Novak Djokovic has been denied entry to Australia by the country's border force and faces deportation after his visa was cancelled amid a row over his medical exemption from COVID vaccination rules.
The tennis star's hopes of defending his Australian Open title later this month now appear over.
Border officials said the world number one failed to provide appropriate evidence to meet the country's entry requirements.
The 34-year-old Serbian player had been held up for several hours at Melbourne airport by a visa error and was ultimately refused entry.
But there have been suggestions he could appeal against the decision.
Djokovic, who has repeatedly declined to say whether he has been jabbed against coronavirus, confirmed on Tuesday he had received an exemption to compete in the nation's top tennis tournament.
But on landing in Melbourne, Victoria, late on Wednesday local time, the 20-time grand slam winner was waiting for permission to enter the country after his team had reportedly applied for a visa that does not allow for medical exemptions for being unvaccinated.
The sportsman, left stranded at the airport, has now been issued a letter by the Australian government saying his visa was denied and he would be deported.
Prime Minister Scott Morrison tweeted: "Mr Djokovic's visa has been cancelled. Rules are rules, especially when it comes to our borders. No one is above these rules.
"Our strong border policies have been critical to Australia having one of the lowest death rates in the world from COVID, we are continuing to be vigilant."
The border force said: "Non-citizens who do not hold a valid visa on entry or who have had their visa cancelled will be detained and removed from Australia.
"The ABF (Australian Border Force) can confirm Mr Djokovic had access to his phone."
Before the announcement, Djokovic's coach Goran Ivanisevic posted a selfie on Instagram from the airport lounge with the caption: "Not the most usual trip from Down Under."
Border officials had earlier contacted government officials in Victoria to sponsor Djokovic's visa.
But they refused to do so and he was forced to wait for hours.

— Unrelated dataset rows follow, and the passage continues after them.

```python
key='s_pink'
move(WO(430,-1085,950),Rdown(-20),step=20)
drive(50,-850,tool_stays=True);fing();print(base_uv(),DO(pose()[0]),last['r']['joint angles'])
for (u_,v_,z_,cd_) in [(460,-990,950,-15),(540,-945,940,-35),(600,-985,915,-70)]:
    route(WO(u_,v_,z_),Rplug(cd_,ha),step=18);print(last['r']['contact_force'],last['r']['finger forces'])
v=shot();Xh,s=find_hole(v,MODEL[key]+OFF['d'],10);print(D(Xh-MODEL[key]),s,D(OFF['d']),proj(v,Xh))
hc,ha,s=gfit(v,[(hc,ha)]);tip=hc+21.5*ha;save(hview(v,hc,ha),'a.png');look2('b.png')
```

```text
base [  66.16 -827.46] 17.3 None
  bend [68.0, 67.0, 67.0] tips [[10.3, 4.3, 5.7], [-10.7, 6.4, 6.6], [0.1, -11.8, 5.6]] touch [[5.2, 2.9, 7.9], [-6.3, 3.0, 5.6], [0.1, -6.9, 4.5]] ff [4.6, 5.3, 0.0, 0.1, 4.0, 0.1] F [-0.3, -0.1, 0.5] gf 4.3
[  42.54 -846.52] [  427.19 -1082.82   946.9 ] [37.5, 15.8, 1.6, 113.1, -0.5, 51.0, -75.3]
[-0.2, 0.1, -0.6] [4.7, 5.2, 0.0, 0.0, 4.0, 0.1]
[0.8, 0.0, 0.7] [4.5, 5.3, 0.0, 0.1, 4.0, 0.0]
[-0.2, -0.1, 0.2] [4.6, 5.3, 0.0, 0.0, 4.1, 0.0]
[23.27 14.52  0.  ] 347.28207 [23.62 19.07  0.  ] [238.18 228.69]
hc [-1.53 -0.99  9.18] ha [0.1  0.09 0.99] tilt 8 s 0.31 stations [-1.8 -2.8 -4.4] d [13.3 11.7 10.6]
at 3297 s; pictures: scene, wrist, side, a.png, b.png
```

He was questioned by border officials, and his father Srdjan said his son spent time alone in a room guarded by police outside.
The Serbian president, Aleksandar Vucic, criticised the "harassment" of the country's sporting star, saying he had spoken on the phone to him and offered his support.
Mr Vucic said: "I told our Novak that the whole of Serbia is with him and that our bodies are doing everything to see that the harassment of the world's best tennis player is brought to an end immediately.
"In line with all norms of international law, Serbia will fight for Novak, truth and justice. Novak is strong, as we all know."
The waiting game at Melbourne airport ran on longer than any of Djokovic's epic five set battles.
One of the finest tennis players of all time, who is hunting a record-breaking 21st Grand Slam title this year, detained and questioned for over eight hours.
They wanted to know: where was the evidence to back up his medical exemption? Whatever he told the officials, it wasn't enough to convince them that he should be allowed in.
It is humiliating for Djokovic and embarrassing for the Australian Open. What a farce to let him think he'd get in and then withdraw permission right at the final stage.
Everyone is still working out how life works in this new world created by the pandemic - Australia has chosen a particularly hard line approach.
The one thing that this episode demonstrates is that non-vaccination can easily make you an outsider - whoever you are.
Mr Morrison earlier said the tennis champion would be "on the next plane home" if he was unable to provide "acceptable proof" for a COVID vaccination exemption.
Rules in Victoria, where the tournament begins on 17 January, state players must be double-jabbed against COVID.
Australians had called the decision to give the top tennis star a medical exemption to enter the country "a slap in the face" after they endured months of harsh lockdowns.
Djokovic has not made public on what grounds his exemption had been granted.
But a possible explanation is that he contracted coronavirus for a second time at some point in the last six months, having previously caught it during his Adria Tour event in Belgrade in 2020.
That would negate the need for vaccination, according to rules published last year by one of two independent medical panels involved in the decision to grant him an exemption.
Only 26 people connected with the Australian Open applied for a medical exemption and just a "handful" - estimated to be around five - were granted, according to tournament boss Craig Tiley.